The Planner's Perspective: The Basics - What is a Trust?

Paul Morrone |

By Paul Morrone CFP®, CPA/PFS, MSA

If you Google ‘what is a trust’ you will get over a billion hits (I tried it, it was 1.070 billion), which is hard to digest in one sitting. You’ll see references to various trust types, of which there are many, each that serves a very specific purpose. There will be articles about estate taxation, charitable giving, life insurance, business succession and dynasty trusts as you scan the deluge of information available online about such a broad topic. Technicalities and advanced planning topics aside, what is a trust?

Simply put, a trust is a legal entity that holds title to property or assets for the benefit of a third party (a beneficiary). The assets are controlled, managed and distributed by a fiduciary called a trustee, who must act in the best interest of the trust beneficiaries while adhering to the requirements set forth in the trust document. The trustee has a key role in the trust administration, as it is their job to communicate with the beneficiaries, make distributions of income or principal and ensure ongoing compliance from a legal, tax and accounting perspective, among other things.

The average American may come into contact with a trust in one of two general ways: as the trust creator or as a trust beneficiary (usually after the passing of a parent or relative). While more commonplace in higher net worth families, there is no ‘minimum’ amount of assets needed to have trust and they are commonly used for practical purposes in addition to addressing more complex wealth management needs.

As a trust creator (settlor), an individual makes the conscious decision to draft a trust, either as a separate document or as part of their will. Often, a settlor may choose to use a trust to manage and distribute their hard-earned assets to surviving loved ones in a manner that they feel is prudent, rather than passing an entire inheritance to their heirs outright with no restrictions. This may help prevent a spendthrift child from squandering inherited money by limited their access to funds each year, think of a slow drip out of a faucet as opposed to having the money flow freely if it was left all the way on.

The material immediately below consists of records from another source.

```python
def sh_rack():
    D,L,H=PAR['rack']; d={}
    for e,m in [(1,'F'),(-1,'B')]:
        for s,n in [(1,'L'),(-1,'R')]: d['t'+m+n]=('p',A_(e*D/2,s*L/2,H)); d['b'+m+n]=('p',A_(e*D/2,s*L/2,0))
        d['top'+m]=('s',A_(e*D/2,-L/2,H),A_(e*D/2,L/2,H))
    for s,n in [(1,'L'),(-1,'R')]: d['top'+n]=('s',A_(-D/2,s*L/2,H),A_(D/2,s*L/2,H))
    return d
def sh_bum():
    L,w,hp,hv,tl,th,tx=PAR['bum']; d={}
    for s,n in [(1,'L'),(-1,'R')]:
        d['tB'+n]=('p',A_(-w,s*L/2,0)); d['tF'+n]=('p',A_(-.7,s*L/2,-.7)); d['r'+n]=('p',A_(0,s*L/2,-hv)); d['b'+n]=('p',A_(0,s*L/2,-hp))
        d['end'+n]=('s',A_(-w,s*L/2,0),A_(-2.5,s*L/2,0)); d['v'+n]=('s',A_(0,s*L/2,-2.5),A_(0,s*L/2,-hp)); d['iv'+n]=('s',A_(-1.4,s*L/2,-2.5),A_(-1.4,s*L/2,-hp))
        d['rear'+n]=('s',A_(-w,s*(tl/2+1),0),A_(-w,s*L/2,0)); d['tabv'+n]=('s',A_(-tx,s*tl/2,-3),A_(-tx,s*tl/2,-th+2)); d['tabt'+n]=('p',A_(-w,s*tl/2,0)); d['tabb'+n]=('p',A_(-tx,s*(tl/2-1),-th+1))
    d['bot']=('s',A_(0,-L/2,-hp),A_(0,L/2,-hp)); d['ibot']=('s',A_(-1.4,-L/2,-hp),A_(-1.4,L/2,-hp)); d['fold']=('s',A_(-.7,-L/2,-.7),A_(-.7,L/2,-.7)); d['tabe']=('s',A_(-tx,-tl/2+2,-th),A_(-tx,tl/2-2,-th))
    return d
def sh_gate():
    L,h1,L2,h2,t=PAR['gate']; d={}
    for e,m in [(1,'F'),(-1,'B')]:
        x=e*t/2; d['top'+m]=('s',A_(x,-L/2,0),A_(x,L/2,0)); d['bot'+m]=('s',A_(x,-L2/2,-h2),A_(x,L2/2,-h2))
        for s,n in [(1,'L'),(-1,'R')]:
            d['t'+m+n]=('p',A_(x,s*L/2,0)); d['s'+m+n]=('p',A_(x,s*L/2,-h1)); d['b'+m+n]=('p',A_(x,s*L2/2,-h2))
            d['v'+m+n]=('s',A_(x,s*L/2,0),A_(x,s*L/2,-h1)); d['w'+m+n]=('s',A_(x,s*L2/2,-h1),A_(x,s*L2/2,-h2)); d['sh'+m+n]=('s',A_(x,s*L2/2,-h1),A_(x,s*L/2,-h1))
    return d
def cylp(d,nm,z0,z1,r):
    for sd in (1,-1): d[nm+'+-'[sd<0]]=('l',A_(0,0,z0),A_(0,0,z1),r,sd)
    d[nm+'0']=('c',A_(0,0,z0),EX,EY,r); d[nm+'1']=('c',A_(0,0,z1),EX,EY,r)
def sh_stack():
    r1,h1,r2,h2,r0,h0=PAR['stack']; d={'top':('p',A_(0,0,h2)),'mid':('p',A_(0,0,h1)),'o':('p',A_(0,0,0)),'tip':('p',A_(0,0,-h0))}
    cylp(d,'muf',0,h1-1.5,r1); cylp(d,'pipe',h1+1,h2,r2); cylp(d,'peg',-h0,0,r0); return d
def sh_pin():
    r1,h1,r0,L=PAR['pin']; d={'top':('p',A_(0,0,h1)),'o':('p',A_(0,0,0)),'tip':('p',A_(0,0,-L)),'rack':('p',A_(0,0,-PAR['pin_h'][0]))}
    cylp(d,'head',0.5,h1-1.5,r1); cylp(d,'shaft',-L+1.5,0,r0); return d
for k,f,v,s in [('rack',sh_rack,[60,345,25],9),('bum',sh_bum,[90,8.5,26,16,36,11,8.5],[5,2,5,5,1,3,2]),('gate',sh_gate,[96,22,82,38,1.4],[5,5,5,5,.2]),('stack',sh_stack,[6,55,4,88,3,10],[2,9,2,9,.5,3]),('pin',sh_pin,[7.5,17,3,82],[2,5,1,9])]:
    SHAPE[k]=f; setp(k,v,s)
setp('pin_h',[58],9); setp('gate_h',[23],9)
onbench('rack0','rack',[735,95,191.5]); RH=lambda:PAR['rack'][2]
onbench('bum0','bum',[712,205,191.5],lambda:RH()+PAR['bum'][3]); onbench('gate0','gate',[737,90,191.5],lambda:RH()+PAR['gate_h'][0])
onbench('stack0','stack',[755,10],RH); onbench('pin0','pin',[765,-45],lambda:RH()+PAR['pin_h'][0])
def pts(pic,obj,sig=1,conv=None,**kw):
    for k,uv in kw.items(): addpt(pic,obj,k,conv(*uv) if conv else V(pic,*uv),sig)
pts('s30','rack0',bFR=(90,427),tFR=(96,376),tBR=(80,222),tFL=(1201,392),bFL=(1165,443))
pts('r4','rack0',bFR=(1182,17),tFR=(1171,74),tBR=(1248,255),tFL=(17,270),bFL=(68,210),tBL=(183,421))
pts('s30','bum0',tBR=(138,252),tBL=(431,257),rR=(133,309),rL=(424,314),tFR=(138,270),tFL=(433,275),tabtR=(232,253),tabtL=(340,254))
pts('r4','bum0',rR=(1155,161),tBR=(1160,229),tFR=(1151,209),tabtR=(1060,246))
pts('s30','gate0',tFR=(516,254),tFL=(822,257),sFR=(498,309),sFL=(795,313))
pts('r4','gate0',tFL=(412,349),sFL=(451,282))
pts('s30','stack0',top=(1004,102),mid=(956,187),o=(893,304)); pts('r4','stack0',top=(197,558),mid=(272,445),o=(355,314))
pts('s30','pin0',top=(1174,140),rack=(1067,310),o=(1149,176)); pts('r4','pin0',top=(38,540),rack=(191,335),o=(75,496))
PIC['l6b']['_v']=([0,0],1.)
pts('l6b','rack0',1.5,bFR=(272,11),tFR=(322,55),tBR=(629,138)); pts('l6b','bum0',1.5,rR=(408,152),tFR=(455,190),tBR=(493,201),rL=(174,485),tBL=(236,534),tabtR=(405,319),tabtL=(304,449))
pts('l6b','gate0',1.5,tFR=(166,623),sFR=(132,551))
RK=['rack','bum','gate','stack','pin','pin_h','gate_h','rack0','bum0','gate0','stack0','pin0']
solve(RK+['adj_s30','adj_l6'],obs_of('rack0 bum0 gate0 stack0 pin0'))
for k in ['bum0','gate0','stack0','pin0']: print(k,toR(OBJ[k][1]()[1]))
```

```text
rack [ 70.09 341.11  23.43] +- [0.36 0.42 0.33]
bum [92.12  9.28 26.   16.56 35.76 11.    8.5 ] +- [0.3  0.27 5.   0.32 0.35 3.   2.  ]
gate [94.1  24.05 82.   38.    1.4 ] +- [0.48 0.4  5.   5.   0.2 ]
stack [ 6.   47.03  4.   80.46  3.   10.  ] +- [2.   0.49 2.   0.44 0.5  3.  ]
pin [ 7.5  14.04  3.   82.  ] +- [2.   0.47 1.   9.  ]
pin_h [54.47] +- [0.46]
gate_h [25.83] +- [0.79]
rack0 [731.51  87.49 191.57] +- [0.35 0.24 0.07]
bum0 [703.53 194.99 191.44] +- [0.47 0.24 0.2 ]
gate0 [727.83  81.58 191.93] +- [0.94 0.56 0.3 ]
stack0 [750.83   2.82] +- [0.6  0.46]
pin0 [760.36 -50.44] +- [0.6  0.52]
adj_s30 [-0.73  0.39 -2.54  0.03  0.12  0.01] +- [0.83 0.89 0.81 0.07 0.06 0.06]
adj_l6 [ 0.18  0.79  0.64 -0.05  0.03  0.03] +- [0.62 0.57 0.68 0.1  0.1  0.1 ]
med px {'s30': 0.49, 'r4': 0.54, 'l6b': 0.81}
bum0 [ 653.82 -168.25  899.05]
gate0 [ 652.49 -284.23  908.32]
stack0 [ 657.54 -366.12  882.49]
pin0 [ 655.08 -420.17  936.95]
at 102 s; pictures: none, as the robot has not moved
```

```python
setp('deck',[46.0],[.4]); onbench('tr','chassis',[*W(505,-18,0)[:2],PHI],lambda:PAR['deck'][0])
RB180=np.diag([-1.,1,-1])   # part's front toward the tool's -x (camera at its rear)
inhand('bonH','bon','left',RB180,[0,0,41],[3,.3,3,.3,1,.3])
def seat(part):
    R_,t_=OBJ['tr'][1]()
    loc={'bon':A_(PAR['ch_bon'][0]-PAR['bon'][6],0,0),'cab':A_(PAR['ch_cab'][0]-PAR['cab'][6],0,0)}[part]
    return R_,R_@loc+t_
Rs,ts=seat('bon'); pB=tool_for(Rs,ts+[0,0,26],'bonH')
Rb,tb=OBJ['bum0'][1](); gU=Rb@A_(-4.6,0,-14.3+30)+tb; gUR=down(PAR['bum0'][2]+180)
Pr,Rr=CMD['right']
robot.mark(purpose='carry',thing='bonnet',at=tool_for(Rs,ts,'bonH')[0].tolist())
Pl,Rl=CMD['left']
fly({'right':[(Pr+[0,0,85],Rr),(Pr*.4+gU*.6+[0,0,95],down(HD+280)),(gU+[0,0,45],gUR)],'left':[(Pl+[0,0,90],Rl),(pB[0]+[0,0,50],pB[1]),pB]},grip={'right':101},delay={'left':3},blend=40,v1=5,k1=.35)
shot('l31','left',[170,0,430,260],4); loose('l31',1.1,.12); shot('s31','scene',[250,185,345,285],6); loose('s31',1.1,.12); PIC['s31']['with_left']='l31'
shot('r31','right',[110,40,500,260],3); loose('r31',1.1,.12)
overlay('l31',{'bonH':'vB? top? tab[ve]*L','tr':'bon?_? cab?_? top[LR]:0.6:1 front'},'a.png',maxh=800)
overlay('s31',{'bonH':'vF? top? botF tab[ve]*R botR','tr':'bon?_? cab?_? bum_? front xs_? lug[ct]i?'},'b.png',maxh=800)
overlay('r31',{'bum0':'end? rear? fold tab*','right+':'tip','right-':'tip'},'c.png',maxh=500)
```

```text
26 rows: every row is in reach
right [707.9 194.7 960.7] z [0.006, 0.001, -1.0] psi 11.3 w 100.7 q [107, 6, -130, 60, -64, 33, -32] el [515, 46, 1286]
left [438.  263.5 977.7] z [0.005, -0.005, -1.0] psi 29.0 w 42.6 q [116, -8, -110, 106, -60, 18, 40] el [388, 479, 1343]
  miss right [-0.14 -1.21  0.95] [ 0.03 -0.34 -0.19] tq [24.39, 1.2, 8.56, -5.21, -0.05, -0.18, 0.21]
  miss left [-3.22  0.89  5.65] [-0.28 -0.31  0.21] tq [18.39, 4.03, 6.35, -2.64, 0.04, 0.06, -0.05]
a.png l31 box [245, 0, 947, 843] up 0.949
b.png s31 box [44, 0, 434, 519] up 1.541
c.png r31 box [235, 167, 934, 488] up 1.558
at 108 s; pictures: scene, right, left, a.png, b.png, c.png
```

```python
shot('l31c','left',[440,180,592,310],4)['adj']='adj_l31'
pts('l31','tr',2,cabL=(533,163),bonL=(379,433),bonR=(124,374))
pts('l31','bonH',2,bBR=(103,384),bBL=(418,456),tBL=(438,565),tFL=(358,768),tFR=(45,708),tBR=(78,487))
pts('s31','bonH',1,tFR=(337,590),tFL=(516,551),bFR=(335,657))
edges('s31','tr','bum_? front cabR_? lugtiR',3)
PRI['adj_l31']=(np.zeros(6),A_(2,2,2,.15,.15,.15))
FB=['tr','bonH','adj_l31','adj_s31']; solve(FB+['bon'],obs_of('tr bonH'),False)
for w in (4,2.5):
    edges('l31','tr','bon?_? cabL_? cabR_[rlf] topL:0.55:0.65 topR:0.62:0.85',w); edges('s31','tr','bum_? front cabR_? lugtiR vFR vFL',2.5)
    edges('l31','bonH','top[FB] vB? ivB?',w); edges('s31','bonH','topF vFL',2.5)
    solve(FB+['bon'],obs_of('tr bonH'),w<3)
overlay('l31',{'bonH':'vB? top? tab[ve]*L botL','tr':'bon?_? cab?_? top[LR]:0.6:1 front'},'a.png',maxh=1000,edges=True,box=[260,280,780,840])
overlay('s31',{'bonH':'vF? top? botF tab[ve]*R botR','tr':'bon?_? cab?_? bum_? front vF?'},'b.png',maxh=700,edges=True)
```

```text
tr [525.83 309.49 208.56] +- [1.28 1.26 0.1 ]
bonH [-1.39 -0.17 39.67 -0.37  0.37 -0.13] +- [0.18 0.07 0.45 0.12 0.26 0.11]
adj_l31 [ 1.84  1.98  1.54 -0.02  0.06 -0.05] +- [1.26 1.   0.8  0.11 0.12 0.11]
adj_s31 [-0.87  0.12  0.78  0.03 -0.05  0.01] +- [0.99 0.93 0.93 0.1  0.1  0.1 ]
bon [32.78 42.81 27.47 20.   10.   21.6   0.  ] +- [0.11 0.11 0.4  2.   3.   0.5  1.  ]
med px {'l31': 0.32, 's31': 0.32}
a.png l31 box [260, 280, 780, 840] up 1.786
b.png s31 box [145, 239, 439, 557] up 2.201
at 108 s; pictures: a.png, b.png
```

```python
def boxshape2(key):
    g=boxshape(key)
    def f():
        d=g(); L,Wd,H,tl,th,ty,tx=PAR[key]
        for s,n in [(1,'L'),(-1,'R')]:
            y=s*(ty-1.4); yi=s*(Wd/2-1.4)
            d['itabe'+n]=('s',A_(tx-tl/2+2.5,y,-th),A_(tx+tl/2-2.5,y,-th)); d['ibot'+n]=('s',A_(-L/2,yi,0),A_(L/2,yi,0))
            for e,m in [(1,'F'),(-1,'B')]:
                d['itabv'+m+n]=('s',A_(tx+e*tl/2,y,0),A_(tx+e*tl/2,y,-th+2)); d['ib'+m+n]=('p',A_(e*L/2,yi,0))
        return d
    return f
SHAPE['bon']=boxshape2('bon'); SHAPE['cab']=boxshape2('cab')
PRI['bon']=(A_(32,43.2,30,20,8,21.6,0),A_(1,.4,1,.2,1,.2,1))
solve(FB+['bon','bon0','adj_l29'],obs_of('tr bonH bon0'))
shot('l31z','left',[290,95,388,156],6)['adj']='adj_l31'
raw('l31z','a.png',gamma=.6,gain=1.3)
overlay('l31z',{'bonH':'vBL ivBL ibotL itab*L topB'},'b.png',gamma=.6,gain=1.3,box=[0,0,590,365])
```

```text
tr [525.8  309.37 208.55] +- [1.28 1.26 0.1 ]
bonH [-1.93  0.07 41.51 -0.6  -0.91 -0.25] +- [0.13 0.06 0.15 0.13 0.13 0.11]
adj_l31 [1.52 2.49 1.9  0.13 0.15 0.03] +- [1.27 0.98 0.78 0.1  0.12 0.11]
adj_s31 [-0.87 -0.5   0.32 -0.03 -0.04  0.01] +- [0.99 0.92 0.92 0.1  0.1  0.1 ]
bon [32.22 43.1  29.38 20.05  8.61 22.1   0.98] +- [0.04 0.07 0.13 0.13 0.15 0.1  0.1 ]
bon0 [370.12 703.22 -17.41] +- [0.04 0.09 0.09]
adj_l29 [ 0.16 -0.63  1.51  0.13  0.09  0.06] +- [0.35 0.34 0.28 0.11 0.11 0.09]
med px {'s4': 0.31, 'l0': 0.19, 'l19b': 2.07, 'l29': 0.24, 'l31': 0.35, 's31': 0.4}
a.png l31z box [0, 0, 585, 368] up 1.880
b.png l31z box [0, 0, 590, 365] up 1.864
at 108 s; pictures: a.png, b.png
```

Other common reasons for creating a trust may be for estate simplification and consolidation, probate avoidance, asset/creditor protection and for estate tax planning at both the federal and state levels. Trusts are also used to hold and distribute assets for the benefit of minor children or grandchildren who are too young to legally own assets in their own name or are may be too immature to manage their finances prudently. 

As beneficiary of a trust, your rights may be more limited as the trust document will dictate the amount of influence you can have on the management of the trust assets and even your right to demand distributions from the trust income and principal. Beneficiary payouts can be structured in many ways, but commonly they are aged based (i.e. X% of trust assets at age 30, X% at age 35 and the remainder at age 40), income based (i.e. distribute all the income generated by trust assets quarterly, or $X per month) or needs based (specifically for education, housing or healthcare). 

Many contemporary trusts may also include a discretionary component that allows the trustee to distribute income or principal to provide for the health, education, maintenance and support of the beneficiary. The ‘maintenance and support’ requirements are intentionally broad, but usually this is interpreted to mean that the trust assets can be used to help a beneficiary maintain a certain lifestyle, not materially better one (ex. if they are used to driving a BMW, using the trust funds shouldn’t allow them to drive a Ferrari). 

Above all, it is important to remember that a trust is not a substitute for a will, but a compliment to a will and should be executed in conjunction with your overall estate plan designed by a qualified estate planning attorney and financial planning team that understand the legal, financial and tax consequences of using a trust.

This information is not intended to be a substitute for individualized legal advice. Please consult your legal advisor regarding your specific situation.

US Wealth Management New Haven, LLC and LPL Financial do not provide legal advice or services.